The News Is Mixed
As Congress returns, there’s good news, bad news and gray zones on the docket for those of us who hope that Democrats and Republicans can work together to solve America’s problems even as they compete for power in an election year.
First the good news: Speaker Nancy Pelosi (D-Calif.) and Senate Majority Leader Harry Reid (D-Nev.) wrote to President Bush last week declaring that “we want to work with you and the Republican leadership of the Congress to immediately develop a legislative plan” for a “timely, targeted and temporary” economic stimulus package to ward off a possible recession.
They requested a bipartisan meeting of Congressional leaders and the president shortly after he returns from the Middle East. He will be back tonight and White House aides say that a meeting with Congressional leaders will be scheduled promptly.
The aides doubt there will be an immediate bipartisan agreement on the contents of the package — each side will develop its own proposals — but it’s clear that an agreement arrived at “through the legislative process” is necessary or there will be no package. And, with economists on all sides predicting recession, it’s a sure bet the public expects such a package to be put in place soon.
There’s more good news, perhaps, in the White House’s willingness — expressed to Roll Call on Monday — to agree to “a short-term extension, as long as it’s short,” of the current terrorist surveillance law while terms of a new one are negotiated.
The current law runs out in 10 days and there are huge differences between the parties — and among Democrats — on how to proceed. Reid wants a one-month extension to allow negotiations, which seems to us a reasonable alternative to playing ideological and legislative “chicken” with a program the administration says is a vital tool in combating terrorism.
Also in the gray zone between good and bad, it appears that Bush will not “go nuclear” on the issue of earmarks by writing an executive order directing agencies not to spend funds listed in last year’s omnibus appropriation conference reports.

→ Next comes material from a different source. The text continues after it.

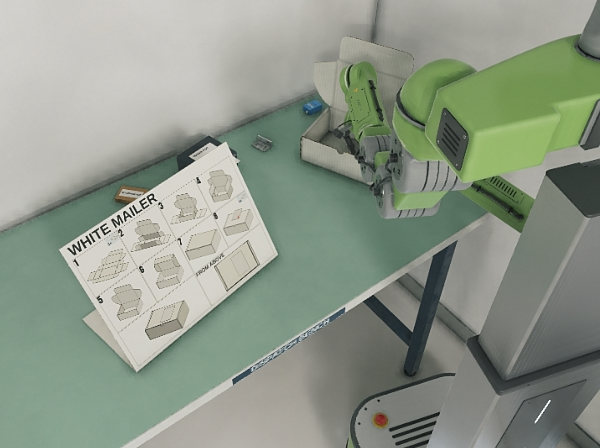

The White House says the president is conscious that this would impair relations with Congress.
What he will do is still undecided, but a possibility is a “hybrid” maneuver wherein he asks Congress to rescind a list of projects and threatens to issue the executive order later if Congress does not act. This is in the gray zone because it may simply postpone a battle royal.
The bad news lies in House plans to vote contempt citations of White House Chief of Staff Joshua Bolten and former counsel Harriet Miers over failure to produce documents and sworn testimony about the firing of nine U.S. attorneys in 2006. We do not see how this turns out well for anyone.
Attorney General Michael Mukasey has said the Justice Department will not take the case to a grand jury for enforcement. So the House would have to arrest and detain Bolten and Miers itself to enforce the citation — surely an unthinkable action. So House Democrats have to seriously consider whether upholding the legislative prerogative to conduct oversight in this matter is worth a merely symbolic action that will poison relations with the White House.